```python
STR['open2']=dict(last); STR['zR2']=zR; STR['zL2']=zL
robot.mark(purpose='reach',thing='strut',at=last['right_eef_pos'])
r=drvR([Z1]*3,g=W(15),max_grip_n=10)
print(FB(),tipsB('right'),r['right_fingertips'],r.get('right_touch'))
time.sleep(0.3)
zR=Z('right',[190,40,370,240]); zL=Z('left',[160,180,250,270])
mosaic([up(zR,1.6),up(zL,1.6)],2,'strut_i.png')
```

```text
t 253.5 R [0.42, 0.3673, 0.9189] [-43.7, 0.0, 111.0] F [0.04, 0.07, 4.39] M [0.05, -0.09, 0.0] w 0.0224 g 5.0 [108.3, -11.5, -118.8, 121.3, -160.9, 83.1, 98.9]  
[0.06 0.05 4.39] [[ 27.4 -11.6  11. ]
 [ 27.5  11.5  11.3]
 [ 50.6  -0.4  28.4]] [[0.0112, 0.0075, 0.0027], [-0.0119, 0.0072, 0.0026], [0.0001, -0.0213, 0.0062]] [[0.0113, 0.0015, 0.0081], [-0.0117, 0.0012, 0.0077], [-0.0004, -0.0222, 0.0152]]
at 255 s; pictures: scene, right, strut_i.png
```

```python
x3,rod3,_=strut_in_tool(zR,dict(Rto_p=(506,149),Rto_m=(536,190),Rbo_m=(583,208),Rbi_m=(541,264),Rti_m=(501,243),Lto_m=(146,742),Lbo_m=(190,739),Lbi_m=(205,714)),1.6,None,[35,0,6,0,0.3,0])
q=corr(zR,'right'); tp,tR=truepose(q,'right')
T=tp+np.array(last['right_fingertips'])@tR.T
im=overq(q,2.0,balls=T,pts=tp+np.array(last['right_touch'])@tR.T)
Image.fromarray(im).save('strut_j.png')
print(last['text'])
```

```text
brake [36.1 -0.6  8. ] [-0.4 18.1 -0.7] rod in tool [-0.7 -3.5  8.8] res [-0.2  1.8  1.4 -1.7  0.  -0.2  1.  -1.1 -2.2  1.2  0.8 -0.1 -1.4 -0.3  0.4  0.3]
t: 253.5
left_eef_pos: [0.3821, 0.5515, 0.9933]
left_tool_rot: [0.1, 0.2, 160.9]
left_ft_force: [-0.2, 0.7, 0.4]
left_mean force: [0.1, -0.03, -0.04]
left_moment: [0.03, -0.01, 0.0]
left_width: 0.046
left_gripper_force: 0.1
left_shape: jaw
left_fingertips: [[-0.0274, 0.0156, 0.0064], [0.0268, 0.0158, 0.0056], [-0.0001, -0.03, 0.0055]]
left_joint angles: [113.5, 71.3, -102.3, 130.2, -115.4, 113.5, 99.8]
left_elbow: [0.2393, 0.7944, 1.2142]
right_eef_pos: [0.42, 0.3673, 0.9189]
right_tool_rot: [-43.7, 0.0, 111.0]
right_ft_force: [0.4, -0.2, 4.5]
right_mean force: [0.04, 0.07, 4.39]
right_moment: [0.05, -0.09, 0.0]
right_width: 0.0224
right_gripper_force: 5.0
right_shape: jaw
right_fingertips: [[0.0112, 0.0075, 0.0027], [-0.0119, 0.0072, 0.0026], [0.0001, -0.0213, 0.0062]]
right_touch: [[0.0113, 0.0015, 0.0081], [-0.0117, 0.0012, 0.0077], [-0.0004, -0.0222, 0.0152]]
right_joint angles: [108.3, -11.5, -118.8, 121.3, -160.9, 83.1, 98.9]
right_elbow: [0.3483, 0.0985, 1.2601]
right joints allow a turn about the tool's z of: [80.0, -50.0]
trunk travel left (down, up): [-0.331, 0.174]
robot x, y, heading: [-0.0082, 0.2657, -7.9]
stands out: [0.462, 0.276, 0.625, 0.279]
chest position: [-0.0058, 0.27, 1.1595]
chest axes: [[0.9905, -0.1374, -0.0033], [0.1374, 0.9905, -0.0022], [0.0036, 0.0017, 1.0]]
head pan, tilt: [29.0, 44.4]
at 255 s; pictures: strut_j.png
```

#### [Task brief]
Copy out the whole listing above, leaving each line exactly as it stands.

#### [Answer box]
```python
STR['open2']=dict(last); STR['zR2']=zR; STR['zL2']=zL
robot.mark(purpose='reach',thing='strut',at=last['right_eef_pos'])
r=drvR([Z1]*3,g=W(15),max_grip_n=10)
print(FB(),tipsB('right'),r['right_fingertips'],r.get('right_touch'))
time.sleep(0.3)
zR=Z('right',[190,40,370,240]); zL=Z('left',[160,180,250,270])
mosaic([up(zR,1.6),up(zL,1.6)],2,'strut_i.png')
```

```text
t 253.5 R [0.42, 0.3673, 0.9189] [-43.7, 0.0, 111.0] F [0.04, 0.07, 4.39] M [0.05, -0.09, 0.0] w 0.0224 g 5.0 [108.3, -11.5, -118.8, 121.3, -160.9, 83.1, 98.9]  
[0.06 0.05 4.39] [[ 27.4 -11.6  11. ]
 [ 27.5  11.5  11.3]
 [ 50.6  -0.4  28.4]] [[0.0112, 0.0075, 0.0027], [-0.0119, 0.0072, 0.0026], [0.0001, -0.0213, 0.0062]] [[0.0113, 0.0015, 0.0081], [-0.0117, 0.0012, 0.0077], [-0.0004, -0.0222, 0.0152]]
at 255 s; pictures: scene, right, strut_i.png
```

```python
x3,rod3,_=strut_in_tool(zR,dict(Rto_p=(506,149),Rto_m=(536,190),Rbo_m=(583,208),Rbi_m=(541,264),Rti_m=(501,243),Lto_m=(146,742),Lbo_m=(190,739),Lbi_m=(205,714)),1.6,None,[35,0,6,0,0.3,0])
q=corr(zR,'right'); tp,tR=truepose(q,'right')
T=tp+np.array(last['right_fingertips'])@tR.T
im=overq(q,2.0,balls=T,pts=tp+np.array(last['right_touch'])@tR.T)
Image.fromarray(im).save('strut_j.png')
print(last['text'])
```

```text
brake [36.1 -0.6  8. ] [-0.4 18.1 -0.7] rod in tool [-0.7 -3.5  8.8] res [-0.2  1.8  1.4 -1.7  0.  -0.2  1.  -1.1 -2.2  1.2  0.8 -0.1 -1.4 -0.3  0.4  0.3]
t: 253.5
left_eef_pos: [0.3821, 0.5515, 0.9933]
left_tool_rot: [0.1, 0.2, 160.9]
left_ft_force: [-0.2, 0.7, 0.4]
left_mean force: [0.1, -0.03, -0.04]
left_moment: [0.03, -0.01, 0.0]
left_width: 0.046
left_gripper_force: 0.1
left_shape: jaw
left_fingertips: [[-0.0274, 0.0156, 0.0064], [0.0268, 0.0158, 0.0056], [-0.0001, -0.03, 0.0055]]
left_joint angles: [113.5, 71.3, -102.3, 130.2, -115.4, 113.5, 99.8]
left_elbow: [0.2393, 0.7944, 1.2142]
right_eef_pos: [0.42, 0.3673, 0.9189]
right_tool_rot: [-43.7, 0.0, 111.0]
right_ft_force: [0.4, -0.2, 4.5]
right_mean force: [0.04, 0.07, 4.39]
right_moment: [0.05, -0.09, 0.0]
right_width: 0.0224
right_gripper_force: 5.0
right_shape: jaw
right_fingertips: [[0.0112, 0.0075, 0.0027], [-0.0119, 0.0072, 0.0026], [0.0001, -0.0213, 0.0062]]
right_touch: [[0.0113, 0.0015, 0.0081], [-0.0117, 0.0012, 0.0077], [-0.0004, -0.0222, 0.0152]]
right_joint angles: [108.3, -11.5, -118.8, 121.3, -160.9, 83.1, 98.9]
right_elbow: [0.3483, 0.0985, 1.2601]
right joints allow a turn about the tool's z of: [80.0, -50.0]
trunk travel left (down, up): [-0.331, 0.174]
robot x, y, heading: [-0.0082, 0.2657, -7.9]
stands out: [0.462, 0.276, 0.625, 0.279]
chest position: [-0.0058, 0.27, 1.1595]
chest axes: [[0.9905, -0.1374, -0.0033], [0.1374, 0.9905, -0.0022], [0.0036, 0.0017, 1.0]]
head pan, tilt: [29.0, 44.4]
at 255 s; pictures: strut_j.png
```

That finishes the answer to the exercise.